Seattle: Well-Connected and Renewable

July 10, 2023

Seattle is home to several of the world’s largest tech companies and a swathe of startups developing cutting-edge software. Despite being established as a “superstar” city and technology hub, Seattle has often been overlooked as a data center hub in recent years, while other regional areas such as Portland’s Hillsboro cluster have received considerable national attention. Seattle offers extremely dense fiber throughout the urban core, new cable connectivity arriving soon in Asia, tax exemptions for data center investment, and renewable power to meet statewide carbon neutrality by 2030. 

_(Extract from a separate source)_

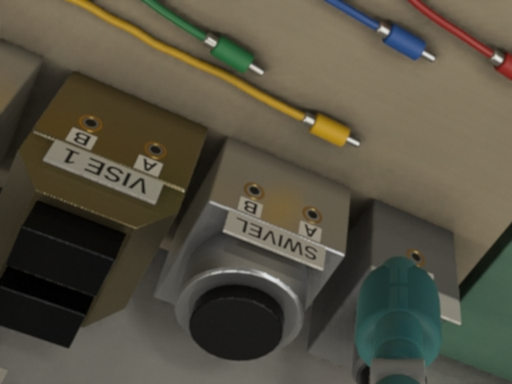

The original West Coast hub for data center development, Seattle offers dozens of networks throughout the downtown area, extending south to SeaTac airport and to key suburbs such as Tukwila. The city thus mirrors other core markets such as Atlanta or Chicago, with peering and other network-centric needs met downtown and larger hyperscale-type deployments located in more spacious suburban surroundings. International connectivity will be boosted shortly in 2024, with the JUNO cable scheduled to come online by the end of the year offering a direct link to Japan from the Seattle area. This new system will mirror the path taken by the Pacific Crossing-1 cable dating from the late 1990s and offer much-needed additional capacity for this important Pacific route. 

While California and Oregon have yet to offer comprehensive state incentives for data center investment, the state of Washington has long maintained a program offering tax exemptions on equipment and power infrastructure once certain project sizes and hiring goals are met. This has spurred development in past years in both Seattle and more rural parts of the state, leading to a current local market size of over 100 megawatts in the greater Seattle area. Future data center projects throughout the state will also offer fully renewable power, thanks to the statewide Clean Energy Transformation Act from 2019 that pushes for carbon neutrality by the beginning of the next decade. Local utility Puget Sound Energy has committed to sourcing a mix of cleaner options by this date, with ongoing acquisitions expected across the next seven years. 

A multifaceted market with a variety of deployment options, Seattle offers plenty of opportunity for growth for local and regional needs. As connectivity and power options shift, the city could regain prominence as a prime location for data center needs. 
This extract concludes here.